Not at all. Encouragingly, recent Ipsos Oncology Monitor data (Q1, 2014) shows that once a patient is identified as ‘suitable’ via the testing process, prescribing of the relevant product in the UK is in line with, or ahead of, other EU markets. In the case of mNSCLC, 97% of EGFR mutation-positive patients in the UK were prescribed one of the products indicated specifically in this population – higher than in any other market.
So, once suitable patients are identified, doctors are clearly doing everything in their power to provide the best possible care. The objective is to ensure that the proportion of patients sent for testing reaches EU levels, and that avoidable delays to the testing procedure are limited.
What does delayed testing mean for pharma?
Regardless of the reasons behind the UK’s time lag, the impact on patients, doctors and pharma is significant.
For pharma, there is an inevitable loss of revenue due to delayed prescribing of the targeted product. To compound this, even once the product has been approved hospitals need time to incorporate the required technologies, streamline processes and smooth out any kinks in the testing procedures. In the time taken for testing and the return of test results, doctors are treating their patients with potentially sub-optimal products.

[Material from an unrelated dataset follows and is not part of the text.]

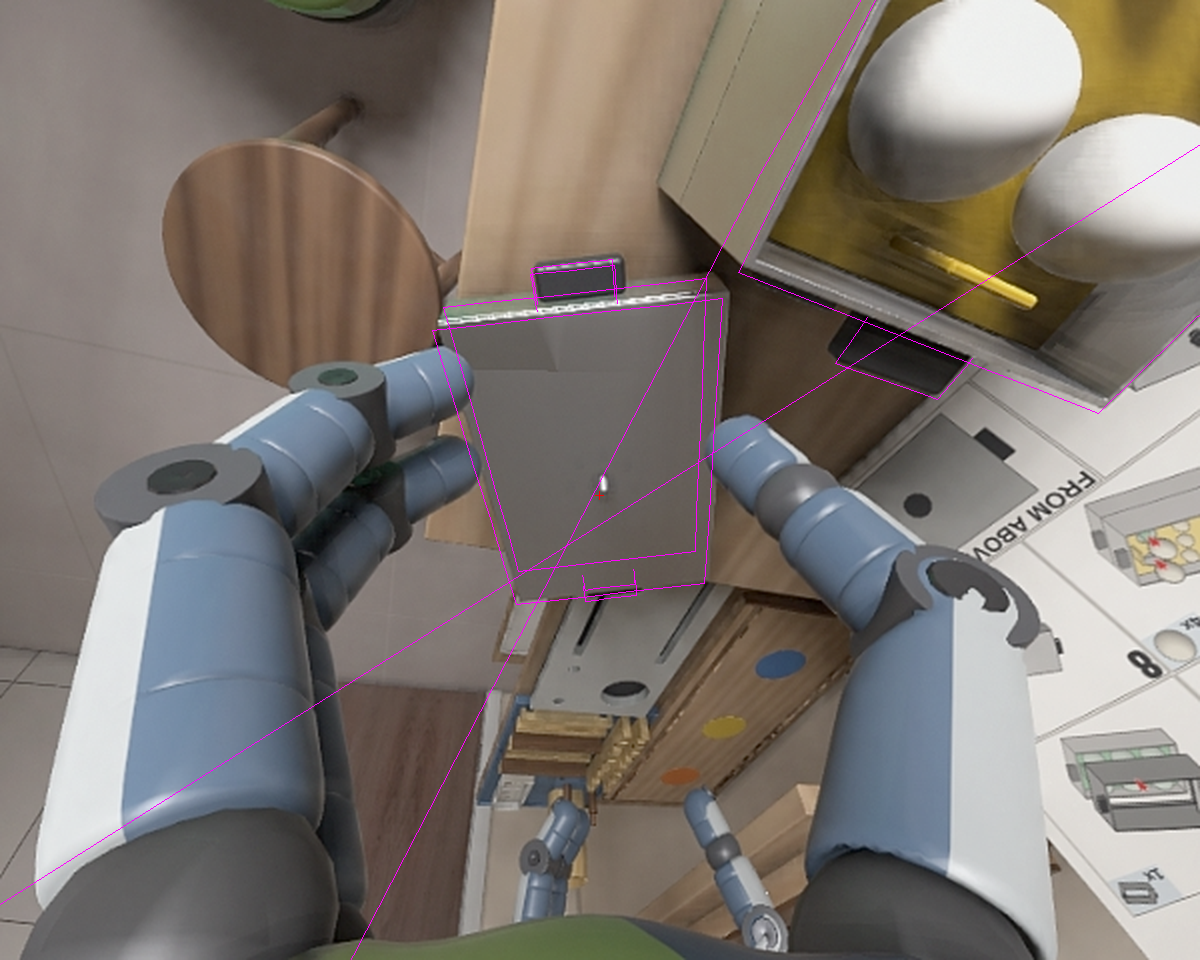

On a more strategic level, a delayed testing process can complicate the decision of which partnering companion diagnostics company to use; if there is a lack of clarity around the standard testing procedures used, pharma may choose a partner that allows for less than optimal coverage in the market.

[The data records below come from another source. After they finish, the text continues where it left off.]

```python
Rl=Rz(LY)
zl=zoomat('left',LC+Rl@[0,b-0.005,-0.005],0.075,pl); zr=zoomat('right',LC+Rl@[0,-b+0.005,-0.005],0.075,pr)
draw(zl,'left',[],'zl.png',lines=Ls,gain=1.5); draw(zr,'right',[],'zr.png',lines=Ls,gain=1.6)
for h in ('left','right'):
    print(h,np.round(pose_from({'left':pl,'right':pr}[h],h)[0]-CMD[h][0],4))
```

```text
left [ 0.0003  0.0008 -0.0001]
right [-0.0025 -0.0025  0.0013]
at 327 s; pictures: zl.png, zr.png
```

Finally, there are fundamental issues around marketing strategy and messaging material – vital to the launch of any new product. After all, the most important aspect of marketing is to understand who your main stakeholders are; in the case of a biomarker-led product, identifying the person responsible for the testing decisions is challenging and so messaging concepts become difficult to design.
Looking at the bigger picture, whole strategic marketing campaigns can be put out of kilter if one market (in this case, the UK) is running to a very different timeframe from its neighbors.
The future outlook
The advent of new biomarkers and the growth of personalized therapies does present new challenges for pharma, from changes in the direction of pipelines to the evolution of clinical trial design. The diagnostics field is also changing, with increased regulations and new collaborations between pharmaceutical and diagnostic companies — as well as the emergence of new technologies. But with an oncology product costing an estimated £630m to bring to market, understanding the diagnostics stage is an increasingly important part of the R&D process.

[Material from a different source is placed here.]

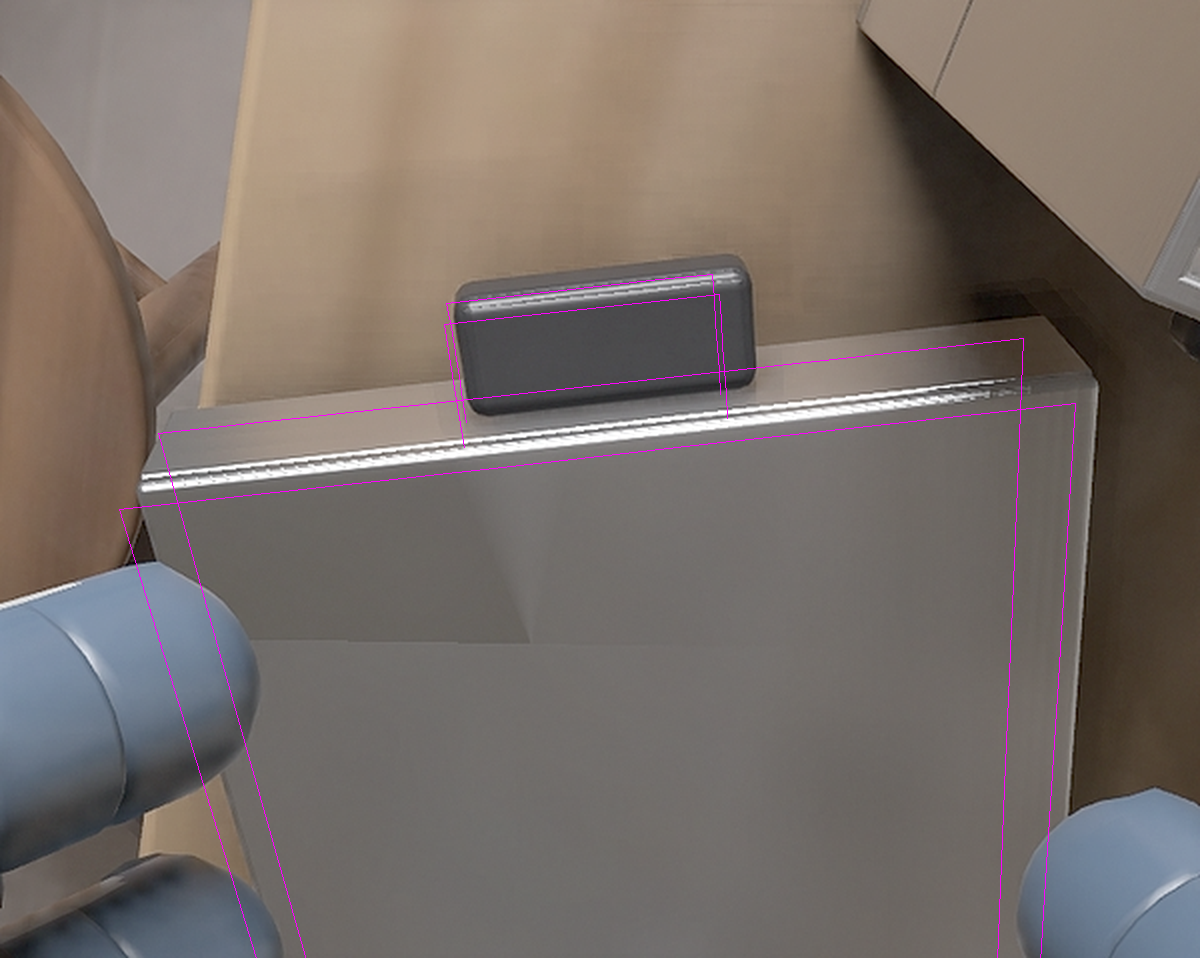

As we’ve established, these strategic decisions are more difficult to make in the UK market, where testing procedures and key stakeholders can be unclear at the time of launch. Looking ahead, unless there is a concerted national shift in attitudes towards testing in the UK (such as we have seen in France, with a government-led aim of blanket oncology biomarker testing), the delay in biomarker uptake is unlikely to change. Only time will tell.
It also remains to be seen whether this will impact innovation in testing in the UK. Will there be a demand for new cutting-edge biomarker and genetic testing technologies — such as next generation sequencing — in a market where use of even the traditional methodologies sees slow adoption?
(1) Cowen and Company, Therapeutic Categories Outlook 2012.
(2) Oncologist 2011;16(4):467–78
About the Author
Amy Butcher is Director, Global Oncology Monitor at Ipsos Healthcare.